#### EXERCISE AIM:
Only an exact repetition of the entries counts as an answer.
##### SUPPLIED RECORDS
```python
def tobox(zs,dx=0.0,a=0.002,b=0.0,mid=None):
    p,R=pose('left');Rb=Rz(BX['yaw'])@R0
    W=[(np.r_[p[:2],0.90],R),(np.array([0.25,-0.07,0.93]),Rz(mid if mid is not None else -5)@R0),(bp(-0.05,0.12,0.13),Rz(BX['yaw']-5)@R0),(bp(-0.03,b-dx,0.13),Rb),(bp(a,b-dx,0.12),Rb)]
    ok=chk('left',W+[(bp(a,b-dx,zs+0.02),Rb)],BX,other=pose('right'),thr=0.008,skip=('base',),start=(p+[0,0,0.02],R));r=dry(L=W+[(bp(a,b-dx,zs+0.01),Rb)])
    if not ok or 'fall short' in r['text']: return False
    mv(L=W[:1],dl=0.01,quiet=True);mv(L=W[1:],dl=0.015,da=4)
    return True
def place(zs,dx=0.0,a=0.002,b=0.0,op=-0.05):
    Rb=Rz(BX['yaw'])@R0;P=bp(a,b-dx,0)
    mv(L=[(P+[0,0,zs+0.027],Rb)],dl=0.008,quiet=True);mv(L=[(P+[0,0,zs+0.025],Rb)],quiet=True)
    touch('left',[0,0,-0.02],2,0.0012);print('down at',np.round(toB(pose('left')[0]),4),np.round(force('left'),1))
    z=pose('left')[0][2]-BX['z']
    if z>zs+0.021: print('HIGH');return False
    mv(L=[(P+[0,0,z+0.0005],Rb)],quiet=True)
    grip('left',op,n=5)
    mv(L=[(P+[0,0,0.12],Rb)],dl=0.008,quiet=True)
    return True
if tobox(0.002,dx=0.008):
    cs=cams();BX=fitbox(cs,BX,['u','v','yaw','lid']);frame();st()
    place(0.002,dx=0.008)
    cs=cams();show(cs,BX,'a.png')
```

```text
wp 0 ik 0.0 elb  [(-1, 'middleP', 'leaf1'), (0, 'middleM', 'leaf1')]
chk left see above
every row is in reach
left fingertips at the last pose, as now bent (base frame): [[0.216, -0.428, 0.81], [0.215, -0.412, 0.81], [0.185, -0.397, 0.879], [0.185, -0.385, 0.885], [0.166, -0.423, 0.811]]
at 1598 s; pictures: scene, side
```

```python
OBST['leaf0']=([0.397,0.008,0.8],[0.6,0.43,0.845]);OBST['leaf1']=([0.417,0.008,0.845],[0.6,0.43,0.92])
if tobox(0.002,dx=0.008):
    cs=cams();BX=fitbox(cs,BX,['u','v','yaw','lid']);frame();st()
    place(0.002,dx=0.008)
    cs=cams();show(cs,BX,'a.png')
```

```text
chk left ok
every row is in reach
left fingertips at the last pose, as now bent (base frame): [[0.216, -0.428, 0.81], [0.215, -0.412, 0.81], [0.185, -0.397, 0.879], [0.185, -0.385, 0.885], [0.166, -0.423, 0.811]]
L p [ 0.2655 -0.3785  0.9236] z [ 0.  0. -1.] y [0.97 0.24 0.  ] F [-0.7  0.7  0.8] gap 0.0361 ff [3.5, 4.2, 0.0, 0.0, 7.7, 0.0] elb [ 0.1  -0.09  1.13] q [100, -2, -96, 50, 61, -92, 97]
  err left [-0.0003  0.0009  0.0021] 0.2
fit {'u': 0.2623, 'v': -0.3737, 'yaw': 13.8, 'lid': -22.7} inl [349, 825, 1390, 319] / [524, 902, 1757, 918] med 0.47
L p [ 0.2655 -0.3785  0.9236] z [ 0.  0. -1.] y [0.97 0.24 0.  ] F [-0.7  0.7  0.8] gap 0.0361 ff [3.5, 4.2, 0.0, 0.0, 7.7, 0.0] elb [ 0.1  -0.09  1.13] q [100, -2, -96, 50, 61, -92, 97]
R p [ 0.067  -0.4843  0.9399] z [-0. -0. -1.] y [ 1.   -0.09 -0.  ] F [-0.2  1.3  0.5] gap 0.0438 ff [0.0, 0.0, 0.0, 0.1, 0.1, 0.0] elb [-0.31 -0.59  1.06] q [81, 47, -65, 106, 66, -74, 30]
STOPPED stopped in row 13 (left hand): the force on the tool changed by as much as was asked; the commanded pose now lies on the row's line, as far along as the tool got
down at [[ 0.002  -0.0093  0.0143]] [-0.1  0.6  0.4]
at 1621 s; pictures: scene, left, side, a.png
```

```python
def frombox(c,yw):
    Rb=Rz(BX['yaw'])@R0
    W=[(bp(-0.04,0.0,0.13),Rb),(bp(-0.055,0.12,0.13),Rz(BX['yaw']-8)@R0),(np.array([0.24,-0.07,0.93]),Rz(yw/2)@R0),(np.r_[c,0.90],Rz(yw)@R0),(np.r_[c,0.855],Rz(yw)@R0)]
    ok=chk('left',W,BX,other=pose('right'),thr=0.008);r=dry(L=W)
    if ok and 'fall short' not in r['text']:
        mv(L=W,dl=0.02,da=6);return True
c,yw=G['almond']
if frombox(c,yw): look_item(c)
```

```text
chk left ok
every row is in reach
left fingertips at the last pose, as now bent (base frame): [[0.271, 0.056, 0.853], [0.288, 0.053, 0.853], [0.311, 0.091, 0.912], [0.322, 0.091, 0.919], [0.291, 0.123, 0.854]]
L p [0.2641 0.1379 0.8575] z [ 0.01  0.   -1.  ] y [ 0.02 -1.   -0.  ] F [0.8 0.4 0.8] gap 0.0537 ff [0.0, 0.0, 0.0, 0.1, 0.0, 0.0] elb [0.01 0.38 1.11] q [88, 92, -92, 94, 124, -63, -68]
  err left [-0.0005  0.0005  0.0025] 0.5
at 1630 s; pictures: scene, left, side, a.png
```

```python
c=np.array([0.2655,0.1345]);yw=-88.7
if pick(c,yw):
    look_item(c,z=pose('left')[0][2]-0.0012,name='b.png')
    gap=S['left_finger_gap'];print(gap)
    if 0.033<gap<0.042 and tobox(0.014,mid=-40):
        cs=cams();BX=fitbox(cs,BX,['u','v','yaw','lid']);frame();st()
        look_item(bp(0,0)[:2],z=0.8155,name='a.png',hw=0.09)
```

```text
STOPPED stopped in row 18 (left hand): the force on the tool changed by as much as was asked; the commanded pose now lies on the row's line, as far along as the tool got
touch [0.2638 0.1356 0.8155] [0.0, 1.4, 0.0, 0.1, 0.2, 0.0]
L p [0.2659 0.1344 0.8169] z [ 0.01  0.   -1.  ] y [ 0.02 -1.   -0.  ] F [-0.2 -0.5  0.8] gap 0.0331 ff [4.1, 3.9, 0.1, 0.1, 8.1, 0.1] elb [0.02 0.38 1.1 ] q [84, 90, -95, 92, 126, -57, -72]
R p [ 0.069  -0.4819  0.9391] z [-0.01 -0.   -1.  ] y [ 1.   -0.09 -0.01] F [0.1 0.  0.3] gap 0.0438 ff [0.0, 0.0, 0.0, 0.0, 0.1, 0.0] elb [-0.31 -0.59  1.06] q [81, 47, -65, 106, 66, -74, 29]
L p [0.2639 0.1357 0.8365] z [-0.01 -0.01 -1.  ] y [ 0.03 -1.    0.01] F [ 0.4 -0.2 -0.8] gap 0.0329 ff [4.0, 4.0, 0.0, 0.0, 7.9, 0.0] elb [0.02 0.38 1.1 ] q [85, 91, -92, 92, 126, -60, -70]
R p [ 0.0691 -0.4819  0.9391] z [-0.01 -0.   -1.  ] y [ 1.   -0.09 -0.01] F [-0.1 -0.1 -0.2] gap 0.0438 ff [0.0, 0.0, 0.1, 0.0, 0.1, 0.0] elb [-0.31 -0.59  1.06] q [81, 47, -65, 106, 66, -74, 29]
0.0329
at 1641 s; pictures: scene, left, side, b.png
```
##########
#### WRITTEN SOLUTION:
```python
def tobox(zs,dx=0.0,a=0.002,b=0.0,mid=None):
    p,R=pose('left');Rb=Rz(BX['yaw'])@R0
    W=[(np.r_[p[:2],0.90],R),(np.array([0.25,-0.07,0.93]),Rz(mid if mid is not None else -5)@R0),(bp(-0.05,0.12,0.13),Rz(BX['yaw']-5)@R0),(bp(-0.03,b-dx,0.13),Rb),(bp(a,b-dx,0.12),Rb)]
    ok=chk('left',W+[(bp(a,b-dx,zs+0.02),Rb)],BX,other=pose('right'),thr=0.008,skip=('base',),start=(p+[0,0,0.02],R));r=dry(L=W+[(bp(a,b-dx,zs+0.01),Rb)])
    if not ok or 'fall short' in r['text']: return False
    mv(L=W[:1],dl=0.01,quiet=True);mv(L=W[1:],dl=0.015,da=4)
    return True
def place(zs,dx=0.0,a=0.002,b=0.0,op=-0.05):
    Rb=Rz(BX['yaw'])@R0;P=bp(a,b-dx,0)
    mv(L=[(P+[0,0,zs+0.027],Rb)],dl=0.008,quiet=True);mv(L=[(P+[0,0,zs+0.025],Rb)],quiet=True)
    touch('left',[0,0,-0.02],2,0.0012);print('down at',np.round(toB(pose('left')[0]),4),np.round(force('left'),1))
    z=pose('left')[0][2]-BX['z']
    if z>zs+0.021: print('HIGH');return False
    mv(L=[(P+[0,0,z+0.0005],Rb)],quiet=True)
    grip('left',op,n=5)
    mv(L=[(P+[0,0,0.12],Rb)],dl=0.008,quiet=True)
    return True
if tobox(0.002,dx=0.008):
    cs=cams();BX=fitbox(cs,BX,['u','v','yaw','lid']);frame();st()
    place(0.002,dx=0.008)
    cs=cams();show(cs,BX,'a.png')
```

```text
wp 0 ik 0.0 elb  [(-1, 'middleP', 'leaf1'), (0, 'middleM', 'leaf1')]
chk left see above
every row is in reach
left fingertips at the last pose, as now bent (base frame): [[0.216, -0.428, 0.81], [0.215, -0.412, 0.81], [0.185, -0.397, 0.879], [0.185, -0.385, 0.885], [0.166, -0.423, 0.811]]
at 1598 s; pictures: scene, side
```

```python
OBST['leaf0']=([0.397,0.008,0.8],[0.6,0.43,0.845]);OBST['leaf1']=([0.417,0.008,0.845],[0.6,0.43,0.92])
if tobox(0.002,dx=0.008):
    cs=cams();BX=fitbox(cs,BX,['u','v','yaw','lid']);frame();st()
    place(0.002,dx=0.008)
    cs=cams();show(cs,BX,'a.png')
```

```text
chk left ok
every row is in reach
left fingertips at the last pose, as now bent (base frame): [[0.216, -0.428, 0.81], [0.215, -0.412, 0.81], [0.185, -0.397, 0.879], [0.185, -0.385, 0.885], [0.166, -0.423, 0.811]]
L p [ 0.2655 -0.3785  0.9236] z [ 0.  0. -1.] y [0.97 0.24 0.  ] F [-0.7  0.7  0.8] gap 0.0361 ff [3.5, 4.2, 0.0, 0.0, 7.7, 0.0] elb [ 0.1  -0.09  1.13] q [100, -2, -96, 50, 61, -92, 97]
  err left [-0.0003  0.0009  0.0021] 0.2
fit {'u': 0.2623, 'v': -0.3737, 'yaw': 13.8, 'lid': -22.7} inl [349, 825, 1390, 319] / [524, 902, 1757, 918] med 0.47
L p [ 0.2655 -0.3785  0.9236] z [ 0.  0. -1.] y [0.97 0.24 0.  ] F [-0.7  0.7  0.8] gap 0.0361 ff [3.5, 4.2, 0.0, 0.0, 7.7, 0.0] elb [ 0.1  -0.09  1.13] q [100, -2, -96, 50, 61, -92, 97]
R p [ 0.067  -0.4843  0.9399] z [-0. -0. -1.] y [ 1.   -0.09 -0.  ] F [-0.2  1.3  0.5] gap 0.0438 ff [0.0, 0.0, 0.0, 0.1, 0.1, 0.0] elb [-0.31 -0.59  1.06] q [81, 47, -65, 106, 66, -74, 30]
STOPPED stopped in row 13 (left hand): the force on the tool changed by as much as was asked; the commanded pose now lies on the row's line, as far along as the tool got
down at [[ 0.002  -0.0093  0.0143]] [-0.1  0.6  0.4]
at 1621 s; pictures: scene, left, side, a.png
```

```python
def frombox(c,yw):
    Rb=Rz(BX['yaw'])@R0
    W=[(bp(-0.04,0.0,0.13),Rb),(bp(-0.055,0.12,0.13),Rz(BX['yaw']-8)@R0),(np.array([0.24,-0.07,0.93]),Rz(yw/2)@R0),(np.r_[c,0.90],Rz(yw)@R0),(np.r_[c,0.855],Rz(yw)@R0)]
    ok=chk('left',W,BX,other=pose('right'),thr=0.008);r=dry(L=W)
    if ok and 'fall short' not in r['text']:
        mv(L=W,dl=0.02,da=6);return True
c,yw=G['almond']
if frombox(c,yw): look_item(c)
```

```text
chk left ok
every row is in reach
left fingertips at the last pose, as now bent (base frame): [[0.271, 0.056, 0.853], [0.288, 0.053, 0.853], [0.311, 0.091, 0.912], [0.322, 0.091, 0.919], [0.291, 0.123, 0.854]]
L p [0.2641 0.1379 0.8575] z [ 0.01  0.   -1.  ] y [ 0.02 -1.   -0.  ] F [0.8 0.4 0.8] gap 0.0537 ff [0.0, 0.0, 0.0, 0.1, 0.0, 0.0] elb [0.01 0.38 1.11] q [88, 92, -92, 94, 124, -63, -68]
  err left [-0.0005  0.0005  0.0025] 0.5
at 1630 s; pictures: scene, left, side, a.png
```

```python
c=np.array([0.2655,0.1345]);yw=-88.7
if pick(c,yw):
    look_item(c,z=pose('left')[0][2]-0.0012,name='b.png')
    gap=S['left_finger_gap'];print(gap)
    if 0.033<gap<0.042 and tobox(0.014,mid=-40):
        cs=cams();BX=fitbox(cs,BX,['u','v','yaw','lid']);frame();st()
        look_item(bp(0,0)[:2],z=0.8155,name='a.png',hw=0.09)
```

```text
STOPPED stopped in row 18 (left hand): the force on the tool changed by as much as was asked; the commanded pose now lies on the row's line, as far along as the tool got
touch [0.2638 0.1356 0.8155] [0.0, 1.4, 0.0, 0.1, 0.2, 0.0]
L p [0.2659 0.1344 0.8169] z [ 0.01  0.   -1.  ] y [ 0.02 -1.   -0.  ] F [-0.2 -0.5  0.8] gap 0.0331 ff [4.1, 3.9, 0.1, 0.1, 8.1, 0.1] elb [0.02 0.38 1.1 ] q [84, 90, -95, 92, 126, -57, -72]
R p [ 0.069  -0.4819  0.9391] z [-0.01 -0.   -1.  ] y [ 1.   -0.09 -0.01] F [0.1 0.  0.3] gap 0.0438 ff [0.0, 0.0, 0.0, 0.0, 0.1, 0.0] elb [-0.31 -0.59  1.06] q [81, 47, -65, 106, 66, -74, 29]
L p [0.2639 0.1357 0.8365] z [-0.01 -0.01 -1.  ] y [ 0.03 -1.    0.01] F [ 0.4 -0.2 -0.8] gap 0.0329 ff [4.0, 4.0, 0.0, 0.0, 7.9, 0.0] elb [0.02 0.38 1.1 ] q [85, 91, -92, 92, 126, -60, -70]
R p [ 0.0691 -0.4819  0.9391] z [-0.01 -0.   -1.  ] y [ 1.   -0.09 -0.01] F [-0.1 -0.1 -0.2] gap 0.0438 ff [0.0, 0.0, 0.1, 0.0, 0.1, 0.0] elb [-0.31 -0.59  1.06] q [81, 47, -65, 106, 66, -74, 29]
0.0329
at 1641 s; pictures: scene, left, side, b.png
```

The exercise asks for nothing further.